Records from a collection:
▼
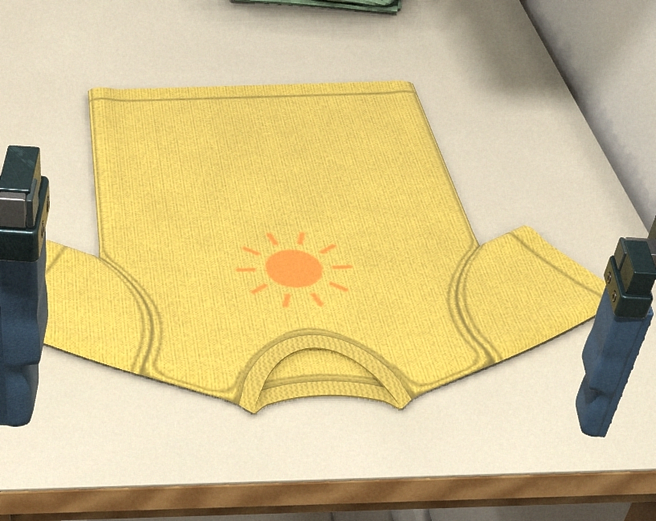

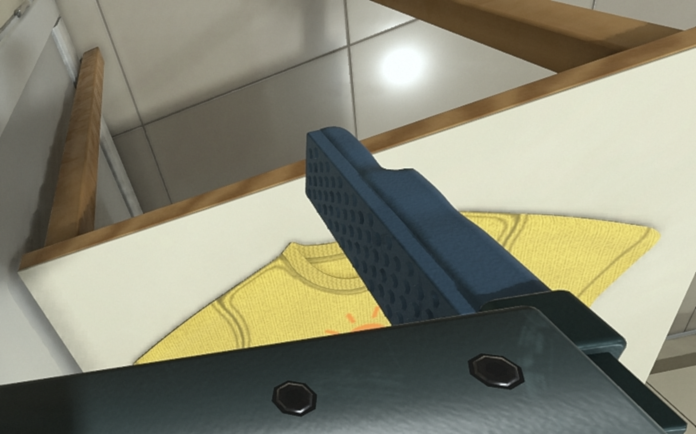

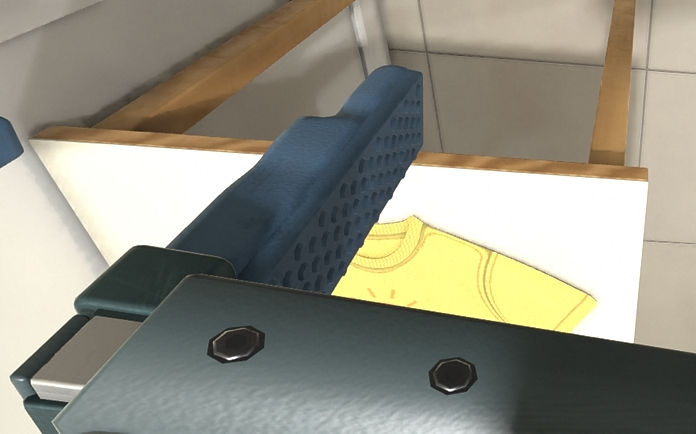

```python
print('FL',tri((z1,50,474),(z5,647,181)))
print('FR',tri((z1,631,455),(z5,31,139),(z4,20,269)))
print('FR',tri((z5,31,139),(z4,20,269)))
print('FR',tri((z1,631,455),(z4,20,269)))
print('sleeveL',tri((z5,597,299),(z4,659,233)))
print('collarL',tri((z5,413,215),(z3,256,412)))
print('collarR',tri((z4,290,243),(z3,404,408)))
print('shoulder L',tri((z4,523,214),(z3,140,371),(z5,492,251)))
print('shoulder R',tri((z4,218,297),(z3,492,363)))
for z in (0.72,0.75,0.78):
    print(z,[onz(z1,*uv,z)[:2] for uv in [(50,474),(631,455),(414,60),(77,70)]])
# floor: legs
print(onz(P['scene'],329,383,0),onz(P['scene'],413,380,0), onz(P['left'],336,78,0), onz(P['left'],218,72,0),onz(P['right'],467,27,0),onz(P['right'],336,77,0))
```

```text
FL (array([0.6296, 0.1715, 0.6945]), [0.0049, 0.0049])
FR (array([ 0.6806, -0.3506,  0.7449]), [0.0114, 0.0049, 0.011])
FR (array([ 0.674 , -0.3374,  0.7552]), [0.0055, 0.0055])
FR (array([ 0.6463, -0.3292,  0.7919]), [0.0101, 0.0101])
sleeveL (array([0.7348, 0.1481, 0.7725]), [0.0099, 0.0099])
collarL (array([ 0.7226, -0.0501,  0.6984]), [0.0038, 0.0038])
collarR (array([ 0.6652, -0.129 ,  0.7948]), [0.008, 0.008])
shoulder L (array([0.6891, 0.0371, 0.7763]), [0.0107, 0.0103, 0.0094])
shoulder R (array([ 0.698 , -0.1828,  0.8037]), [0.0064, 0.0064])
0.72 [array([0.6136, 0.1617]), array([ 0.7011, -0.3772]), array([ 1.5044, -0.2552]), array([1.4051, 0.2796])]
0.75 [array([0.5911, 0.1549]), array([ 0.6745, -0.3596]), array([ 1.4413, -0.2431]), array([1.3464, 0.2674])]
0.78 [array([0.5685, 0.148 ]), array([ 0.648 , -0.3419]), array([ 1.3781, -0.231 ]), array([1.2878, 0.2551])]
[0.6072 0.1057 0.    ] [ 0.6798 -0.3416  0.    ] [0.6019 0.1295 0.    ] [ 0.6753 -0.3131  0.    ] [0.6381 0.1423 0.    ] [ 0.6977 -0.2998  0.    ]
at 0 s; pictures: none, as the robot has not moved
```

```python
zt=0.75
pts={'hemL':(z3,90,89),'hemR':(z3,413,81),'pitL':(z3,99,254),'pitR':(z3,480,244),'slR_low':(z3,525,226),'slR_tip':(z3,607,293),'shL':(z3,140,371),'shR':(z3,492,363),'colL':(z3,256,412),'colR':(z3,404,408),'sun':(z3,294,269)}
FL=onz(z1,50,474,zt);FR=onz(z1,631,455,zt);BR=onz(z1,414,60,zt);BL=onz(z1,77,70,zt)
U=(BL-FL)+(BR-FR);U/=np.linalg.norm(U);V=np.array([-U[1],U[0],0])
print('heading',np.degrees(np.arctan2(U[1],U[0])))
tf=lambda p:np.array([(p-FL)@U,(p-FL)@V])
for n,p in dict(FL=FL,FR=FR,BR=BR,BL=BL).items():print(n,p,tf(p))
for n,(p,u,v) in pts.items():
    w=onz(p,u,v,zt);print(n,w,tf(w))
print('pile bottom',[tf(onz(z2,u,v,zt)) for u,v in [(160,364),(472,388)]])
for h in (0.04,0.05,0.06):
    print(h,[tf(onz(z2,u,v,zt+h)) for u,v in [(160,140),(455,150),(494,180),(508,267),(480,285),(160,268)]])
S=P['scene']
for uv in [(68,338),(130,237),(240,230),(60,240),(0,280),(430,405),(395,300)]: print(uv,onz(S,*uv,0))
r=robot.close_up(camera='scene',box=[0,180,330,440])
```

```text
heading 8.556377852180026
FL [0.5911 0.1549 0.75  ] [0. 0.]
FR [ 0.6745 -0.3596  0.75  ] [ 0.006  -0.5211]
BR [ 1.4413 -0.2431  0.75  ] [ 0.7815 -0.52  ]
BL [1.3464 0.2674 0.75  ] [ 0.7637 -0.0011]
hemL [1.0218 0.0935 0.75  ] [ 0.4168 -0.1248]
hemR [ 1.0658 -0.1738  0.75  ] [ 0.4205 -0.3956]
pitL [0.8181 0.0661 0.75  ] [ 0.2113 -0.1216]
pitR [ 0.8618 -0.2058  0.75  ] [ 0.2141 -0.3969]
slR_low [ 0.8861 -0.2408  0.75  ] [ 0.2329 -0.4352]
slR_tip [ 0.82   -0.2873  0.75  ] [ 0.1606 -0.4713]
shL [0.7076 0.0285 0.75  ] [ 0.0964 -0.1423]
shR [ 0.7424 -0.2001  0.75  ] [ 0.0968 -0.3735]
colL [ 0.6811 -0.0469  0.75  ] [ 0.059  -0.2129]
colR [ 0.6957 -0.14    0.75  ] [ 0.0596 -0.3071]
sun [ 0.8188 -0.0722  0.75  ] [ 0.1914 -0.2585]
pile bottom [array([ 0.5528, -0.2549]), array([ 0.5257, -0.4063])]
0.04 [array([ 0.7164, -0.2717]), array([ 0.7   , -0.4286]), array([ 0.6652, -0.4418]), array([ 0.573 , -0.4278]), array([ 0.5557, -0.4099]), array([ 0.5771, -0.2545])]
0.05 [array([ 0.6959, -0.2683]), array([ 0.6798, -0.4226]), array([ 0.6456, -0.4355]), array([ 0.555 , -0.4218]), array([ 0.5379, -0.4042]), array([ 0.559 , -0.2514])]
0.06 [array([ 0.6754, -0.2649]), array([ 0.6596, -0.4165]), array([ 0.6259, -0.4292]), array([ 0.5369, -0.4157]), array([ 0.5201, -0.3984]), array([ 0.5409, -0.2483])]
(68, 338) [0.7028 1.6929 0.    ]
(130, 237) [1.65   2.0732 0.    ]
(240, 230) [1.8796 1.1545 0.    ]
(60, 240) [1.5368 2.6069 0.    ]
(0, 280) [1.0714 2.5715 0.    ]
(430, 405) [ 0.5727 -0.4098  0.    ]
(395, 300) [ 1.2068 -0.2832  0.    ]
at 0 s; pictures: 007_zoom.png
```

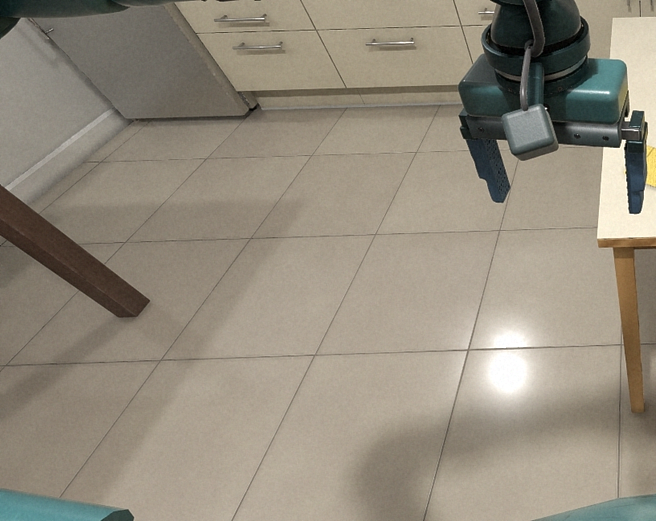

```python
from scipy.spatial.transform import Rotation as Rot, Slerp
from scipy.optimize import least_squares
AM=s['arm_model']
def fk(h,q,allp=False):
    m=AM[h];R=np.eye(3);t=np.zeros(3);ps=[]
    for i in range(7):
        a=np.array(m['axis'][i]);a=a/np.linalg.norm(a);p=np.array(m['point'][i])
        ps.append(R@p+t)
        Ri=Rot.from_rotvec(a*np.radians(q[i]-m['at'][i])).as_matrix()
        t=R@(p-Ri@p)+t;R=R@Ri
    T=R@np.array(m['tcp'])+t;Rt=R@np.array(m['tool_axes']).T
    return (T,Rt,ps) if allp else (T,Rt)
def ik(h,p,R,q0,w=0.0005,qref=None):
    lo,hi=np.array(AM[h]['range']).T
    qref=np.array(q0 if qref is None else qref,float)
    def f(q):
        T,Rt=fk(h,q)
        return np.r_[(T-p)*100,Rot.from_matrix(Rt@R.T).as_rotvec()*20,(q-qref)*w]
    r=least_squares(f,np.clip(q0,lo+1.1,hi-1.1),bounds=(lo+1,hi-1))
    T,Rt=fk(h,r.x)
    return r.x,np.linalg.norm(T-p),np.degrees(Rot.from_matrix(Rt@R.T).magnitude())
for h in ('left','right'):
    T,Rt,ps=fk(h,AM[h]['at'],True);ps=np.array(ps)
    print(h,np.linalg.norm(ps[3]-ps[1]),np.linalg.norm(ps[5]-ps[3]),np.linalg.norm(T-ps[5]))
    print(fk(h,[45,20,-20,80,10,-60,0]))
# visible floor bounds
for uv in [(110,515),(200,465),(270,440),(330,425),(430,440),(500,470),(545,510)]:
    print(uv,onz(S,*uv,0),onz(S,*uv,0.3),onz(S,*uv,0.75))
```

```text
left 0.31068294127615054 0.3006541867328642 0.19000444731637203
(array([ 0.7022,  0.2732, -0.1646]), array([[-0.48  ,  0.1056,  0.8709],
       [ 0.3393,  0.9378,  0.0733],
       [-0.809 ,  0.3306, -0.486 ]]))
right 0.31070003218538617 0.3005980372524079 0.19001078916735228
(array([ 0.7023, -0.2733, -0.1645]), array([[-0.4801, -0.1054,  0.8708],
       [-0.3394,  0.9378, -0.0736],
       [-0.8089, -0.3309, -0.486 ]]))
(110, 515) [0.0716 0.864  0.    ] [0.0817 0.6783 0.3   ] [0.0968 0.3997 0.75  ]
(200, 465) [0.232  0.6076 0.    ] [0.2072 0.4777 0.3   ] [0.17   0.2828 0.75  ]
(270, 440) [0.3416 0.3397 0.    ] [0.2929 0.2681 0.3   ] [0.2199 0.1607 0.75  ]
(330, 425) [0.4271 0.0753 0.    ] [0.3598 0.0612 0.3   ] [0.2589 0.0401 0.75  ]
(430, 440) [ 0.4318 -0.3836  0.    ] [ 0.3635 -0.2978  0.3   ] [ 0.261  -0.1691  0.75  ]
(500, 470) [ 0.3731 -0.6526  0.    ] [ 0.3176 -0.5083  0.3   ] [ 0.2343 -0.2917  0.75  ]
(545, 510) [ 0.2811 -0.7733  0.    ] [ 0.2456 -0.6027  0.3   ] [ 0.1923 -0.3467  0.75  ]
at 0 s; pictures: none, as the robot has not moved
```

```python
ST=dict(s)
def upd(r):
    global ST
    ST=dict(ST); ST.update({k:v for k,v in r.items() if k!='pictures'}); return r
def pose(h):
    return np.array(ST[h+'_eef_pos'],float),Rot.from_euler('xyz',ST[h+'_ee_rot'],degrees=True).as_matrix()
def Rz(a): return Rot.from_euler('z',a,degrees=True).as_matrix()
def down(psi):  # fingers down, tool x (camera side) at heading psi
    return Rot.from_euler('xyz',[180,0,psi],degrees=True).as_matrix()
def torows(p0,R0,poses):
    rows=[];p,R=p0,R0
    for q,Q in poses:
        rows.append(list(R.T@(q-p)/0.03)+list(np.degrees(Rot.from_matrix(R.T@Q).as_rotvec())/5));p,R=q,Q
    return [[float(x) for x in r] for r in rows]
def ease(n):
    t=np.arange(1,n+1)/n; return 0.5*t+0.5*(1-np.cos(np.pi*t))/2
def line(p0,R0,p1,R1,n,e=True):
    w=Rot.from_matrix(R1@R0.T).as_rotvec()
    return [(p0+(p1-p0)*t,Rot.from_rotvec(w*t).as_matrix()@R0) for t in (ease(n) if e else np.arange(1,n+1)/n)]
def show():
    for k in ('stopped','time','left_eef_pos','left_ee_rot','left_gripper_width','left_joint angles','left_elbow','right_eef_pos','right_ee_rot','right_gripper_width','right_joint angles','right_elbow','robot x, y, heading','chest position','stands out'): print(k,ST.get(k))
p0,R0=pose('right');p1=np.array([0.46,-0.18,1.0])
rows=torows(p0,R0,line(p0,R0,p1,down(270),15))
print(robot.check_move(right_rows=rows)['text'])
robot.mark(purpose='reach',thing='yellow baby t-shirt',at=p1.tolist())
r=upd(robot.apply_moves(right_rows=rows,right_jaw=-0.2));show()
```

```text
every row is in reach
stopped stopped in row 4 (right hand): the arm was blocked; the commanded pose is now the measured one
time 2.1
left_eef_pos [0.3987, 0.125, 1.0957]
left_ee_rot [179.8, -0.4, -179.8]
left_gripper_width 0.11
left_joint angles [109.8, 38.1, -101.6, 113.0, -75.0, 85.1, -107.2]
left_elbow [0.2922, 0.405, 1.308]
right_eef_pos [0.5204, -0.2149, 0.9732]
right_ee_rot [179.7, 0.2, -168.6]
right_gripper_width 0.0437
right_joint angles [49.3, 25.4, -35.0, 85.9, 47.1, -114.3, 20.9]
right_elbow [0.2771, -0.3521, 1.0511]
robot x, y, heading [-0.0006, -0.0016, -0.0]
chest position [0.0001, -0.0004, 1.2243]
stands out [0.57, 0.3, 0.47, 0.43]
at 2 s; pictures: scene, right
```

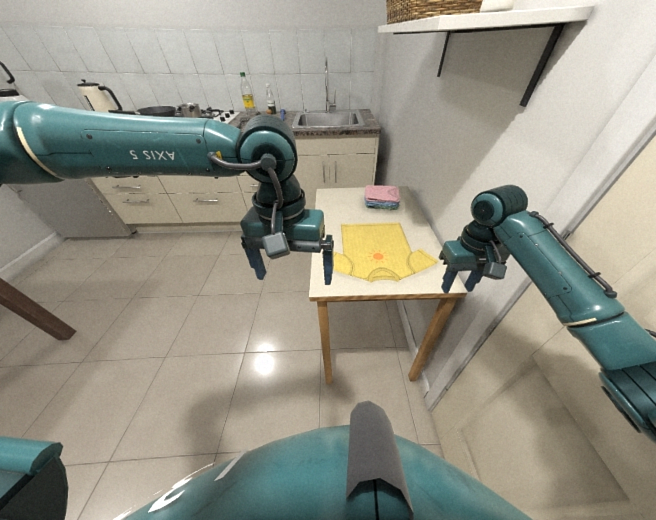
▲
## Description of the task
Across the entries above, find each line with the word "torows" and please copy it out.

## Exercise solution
def torows(p0,R0,poses):
rows=torows(p0,R0,line(p0,R0,p1,down(270),15))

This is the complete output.